The hippie commune holiday is back

Not long ago, my brother Peter announced his new resolution to “impose on people more” when travelling. Politeness, or a fear of “putting people out”, had prevented him from seeing far-flung friends and family on a handful of trips – and when politeness stops us seeing the people we love, politeness is a problem.

Sometimes, with a jam-packed holiday itinerary or a busy work trip, it is only by imposing on people that we get to spend time with them – by sleeping on their sofa, asking for a lift to the airport or suggesting they show us around the historic district or market on our one free evening.

This summer, I am pleased to see that most British travellers have abandoned any pretence of politeness and pulled in all the favours. I’m writing this from my friend Gemma’s spare room in Edinburgh, where I have spent the whole of August, happily imposing on her and her boyfriend Cameron. They have loved being imposed upon, too; I dragged them to countless Fringe shows and helped Cameron with his fair trade coffee company website. We ate together, cycled all over the city together and brainstormed work ideas together – and our August hippy homeshare has genuinely felt like a holiday.

Meanwhile, my flat in Margate is occupied by London-dwelling friends who were desperate for a bit of sea air, doing much the same thing. It’s not just child-free millennials opting for home swap and homeshare holidays, either; most of my friends with kids have formed temporary childcare cooperatives with other families, or decamped to the homes of grandparents, aunts, uncles and other budget babysitters.

We can explain our rediscovery of “hippy commune” holidays in unsentimental terms: many Airbnbs and hotels were booked up in April by the very rich and very organised. Sharing homes or staying with friends also offers a more affordable holiday, and many of us still feel on shaky ground financially. But it’s not all down to expediency.

I used to be the sort of traveller who claimed to “like my own space”, a euphemistic phrase, really, for an introvert ferociously attached to their own routines. Well, guess what? I’ve had quite enough of my own routines, solitude, silence and whatever else I used to fastidiously safeguard “my own space” for. This summer, it is connection, community and cosy familiarity that I crave the most.

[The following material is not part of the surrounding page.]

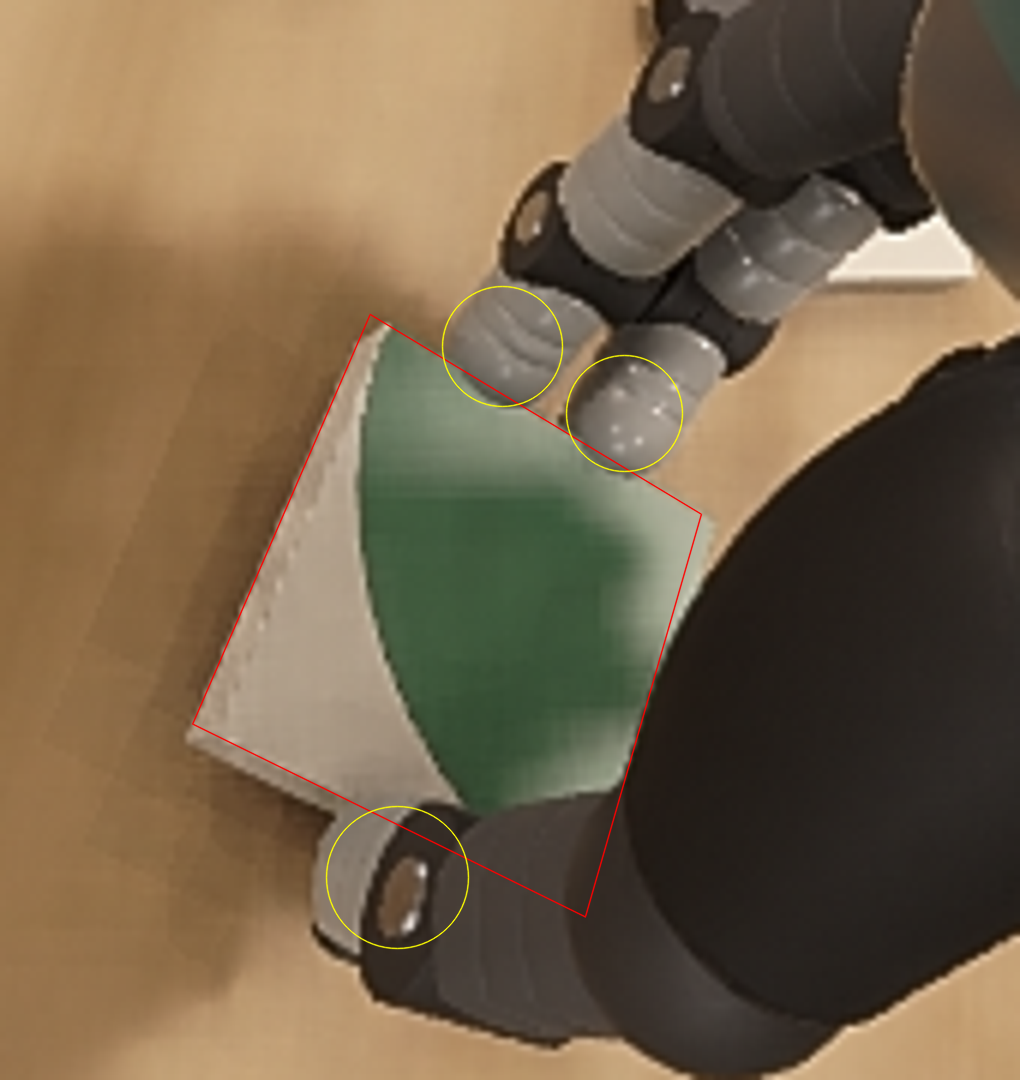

This social shift towards homeshares, house swaps, multi-generational holidays and childcare-sharing is heartening, because I know that previous generations were much more accustomed to imposing on each other – on holiday and in life. I grew up in a household that regularly welcomed short and long-term international visitors. It might have been a doctor my mum had worked with at an eye clinic in Tanzania when she was 22, or a visiting Australian pastor my dad knew through the church. I loved this steady stream of visitors at our family home in Belfast, and I always hoped to adopt a similar open-doors policy with my own home.

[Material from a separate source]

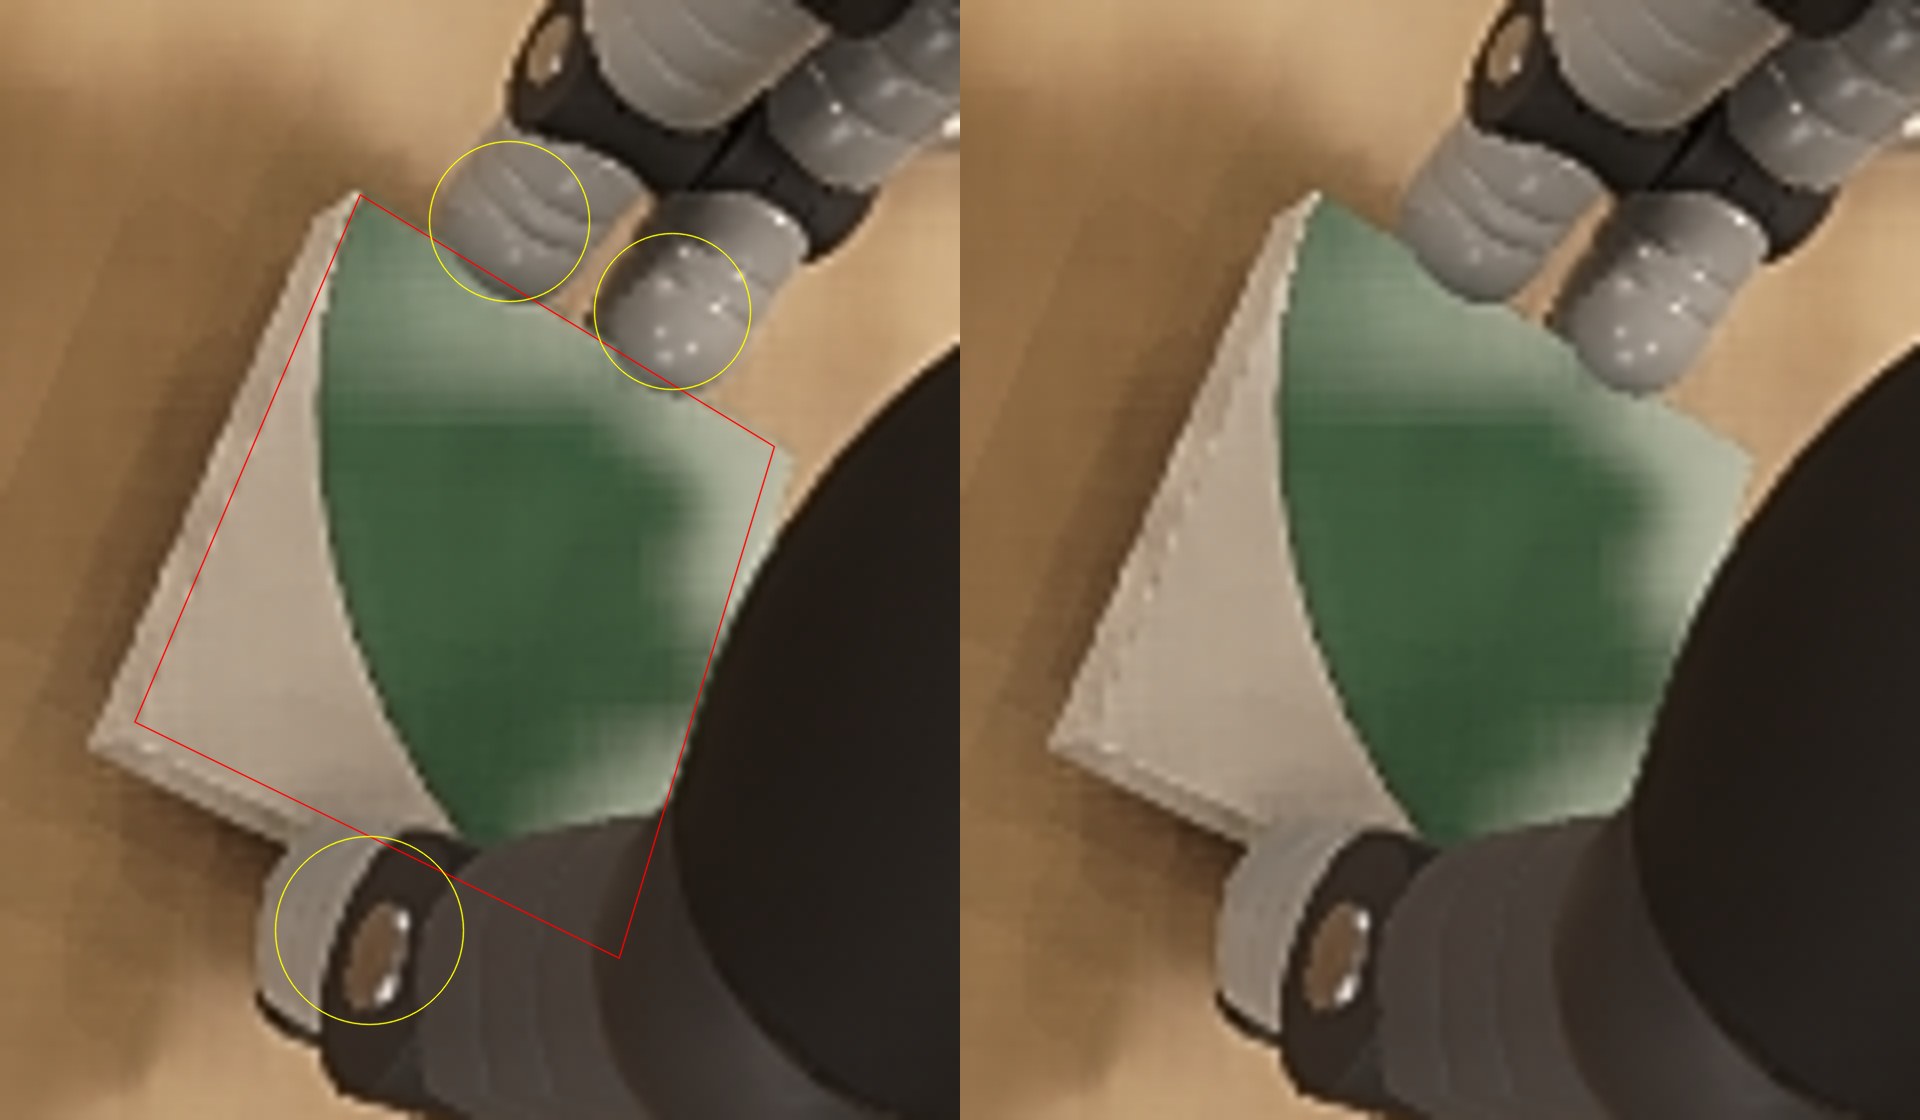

But travel became cheap and commonplace, and we all began to be obsessed with how “busy” we are. And so my generation of travellers ended up more nuclear, more independent, and more fearful of causing someone “hassle”, as if hassle is the worst thing that can ever happen. (Now we know that a much worse thing than “hassle” is a global pandemic that drives us all indoors, shuts borders and separates us from friends and family.) Over the past decade, I became increasingly shy about asking to stay with friends, because it seemed simpler and more deferential to book an affordable Airbnb around the corner. The so-called “sharing economy” – peer-to-peer services such as Airbnb and Uber – offers travellers convenience. But the unfettered ubiquity of ride shares, home rentals and tours led by locals also weakened our ability to ask for favours. Which means we miss out on opportunities to connect with old friends, learn more about the local culture or simply enjoy the comfort of a home-cooked meal.

Now, after a year of anxiety, isolation and monotony, none of us is shy about asking people to help us have a holiday. And returning the favour, helping others to have a holiday, feels like the grandest of gestures, an act of benevolence. Because right now, few things feel more precious than a holiday.